Un roman d’horreur en pleine Occupation
- La France est occupée par l’armée allemande.
C’est l’hiver, la Champagne grelotte sous la neige. Sauf à Montalembert, une combe étrange où la blancheur a fondu autour d’un vieux château. Depuis des siècles, ces bois ont été des champs de bataille. Des centaines de cadavres y dorment, empilés couche après couche, attendant peut-être qu’une main sacrilège vienne les réveiller.

C’est exactement ce qui se passe. Car le comte de Montalembert, collaborateur notoire, a ouvert son domaine aux sombres expérimentations d’Otto Reissmann, savant nazi, et de l’officier S.S. von Ruhmkorff. Ensemble, nourris d’occultisme et de pseudo-sciences délirantes, ils cherchent une armée inépuisable : les morts eux-mêmes.
Très vite, les villages alentour sont envahis par une rumeur atroce : des plaintes venues de sous terre, une chaleur suffocante qui fait fondre la neige, une odeur de pourriture qui imprègne tout. L’horreur prend forme, et c’est celle d’une armée de revenants brandie au service du Reich.
Jean-Pierre Andrevon, écrivain engagé
Publié en 1979 Les Revenants de l’ombre s’inscrit dans l’œuvre d’un des grands noms de la science-fiction française. Né en 1937, Jean-Pierre Andrevon est connu autant pour ses récits post-apocalyptiques (Le Monde enfin, Le Travail du furet à l’intérieur du poulailler) que pour ses nouvelles critiques de la société contemporaine. Engagé à gauche, il dénonce dans ses fictions la guerre, le fascisme, la pollution ou l’aliénation moderne.

Ici, il mêle l’Histoire (l’Occupation, la collaboration) à l’horreur gothique et au pulp bis. C’est un roman hybride : politiquement sombre, mais aussi volontiers excessif, presque “zombisploitation” avant l’heure. Il précède de peu la vague cinématographique italienne et américaine des années 80 (Zombie de Fulci, The Beyond, etc.), et dialogue avec le cinéma bis (Shock Waves de 1977, déjà centré sur les zombies nazis).
Zombies, nazis et critique politique
Si le roman se lit comme un pur récit d’horreur — château maudit, armée des morts, savants fous — il fonctionne aussi comme une métaphore politique.
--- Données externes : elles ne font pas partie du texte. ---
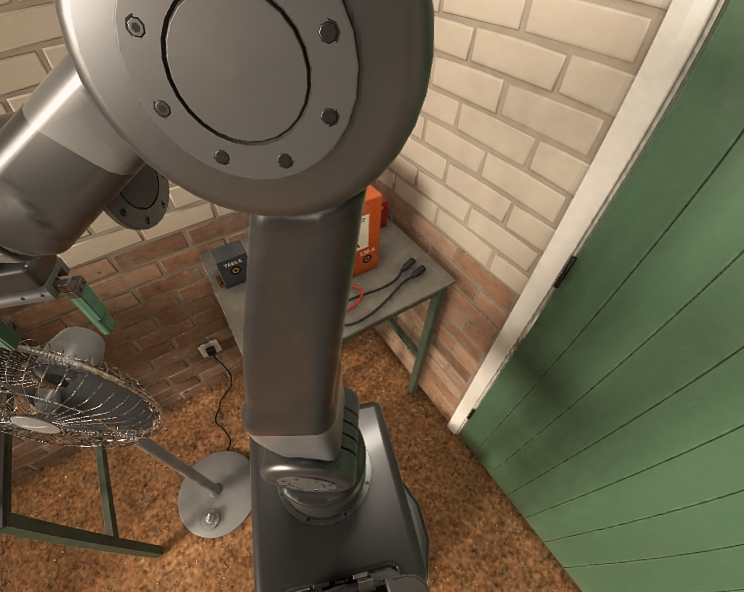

Les nazis, prêts à tout pour prolonger la guerre, recyclent littéralement les corps des morts : machine infernale qui ne s’arrête jamais, même au-delà de la tombe. Andrevon rappelle ainsi le prix humain de la guerre totale et l’obsession du fascisme pour la mort, l’inhumain, le sacrifice forcé.
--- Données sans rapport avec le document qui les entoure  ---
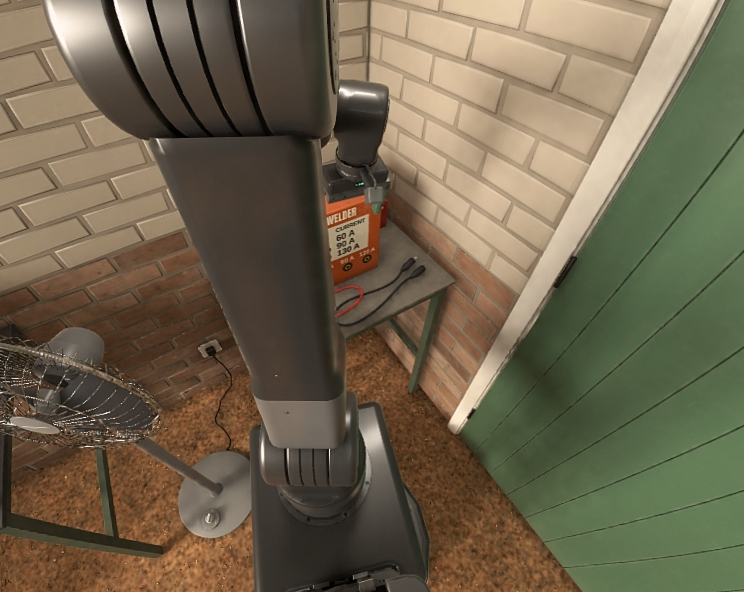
Le texte joue sur deux registres :
- l’épouvante viscérale (cris, odeurs, putréfaction, neige qui fond),
- la critique idéologique (collaboration, fanatisme, monstruosité politique).
Une lecture pulp et bis
On peut aussi savourer le roman comme un vrai produit de la culture bis : château isolé, nazis occultistes, ambiance de bande dessinée noire. Ce n’est pas un hasard si Andrevon a souvent travaillé pour la BD et les magazines populaires. Les Revenants de l’ombre aurait pu être filmé par un Jess Franco ou un Jean Rollin, quelque part entre horreur gothique et série B d’exploitation.
Inspiration rôliste
Pour les rôlistes, Les Revenants de l’ombre est une mine d’or :
- Personnages : résistants, miliciens, soldats allemands, collaborateurs, savants fous… tout est prêt pour une galerie de PNJ.
- Structure de scénario :
- Acte I : rumeurs étranges autour du château.
- Acte II : affrontements avec les forces allemandes et découvertes occultes.
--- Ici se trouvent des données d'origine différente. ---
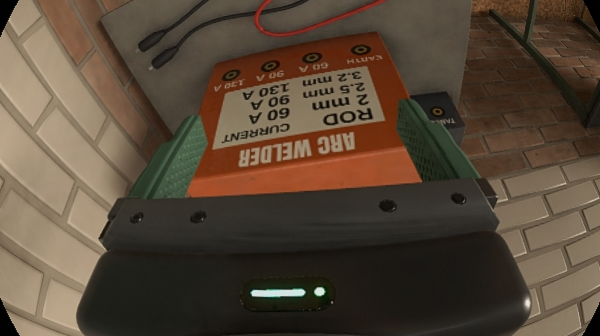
- Acte III : révélation de l’armée des morts, choix moral (détruire, fuir, contenir).
- Jeux adaptés :
- Achtung! Cthulhu (idéal pour le mélange Seconde Guerre mondiale + occultisme),
- L’Appel de Cthulhu Seconde Guerre mondiale (ou sa version 1890, en transposant),
- Savage Worlds: Weird War II,
- voire un Trauma ou un Simulacres pour une approche plus réaliste et sombre.
L’avantage du roman : il demande très peu de travail d’adaptation. C’est une campagne toute faite, déjà chargée en tension, en personnages et en décors.
Éditions et prolongements
- 1979 – Première édition chez Jean Goujon, couverture d’Helmut Wenske.
- 1989 – Réédition aux Nouvelles Éditions Oswald (NéO), collection NéO Plus n°24.
- 1997 – Réédition chez Denoël, collection Présence du fantastique n°59.


Pour aller plus loin
- Lire Le Travail du furet à l’intérieur du poulailler (1974) pour son versant dystopique.
- Explorer les films de “nazisploitation zombie” : Shock Waves (1977), Dead Snow (2009), Outpost (2008).
- Penser à transposer l’ambiance dans d’autres contextes : et si, au lieu de 1943, les revenants surgissaient dans une guerre plus contemporaine ?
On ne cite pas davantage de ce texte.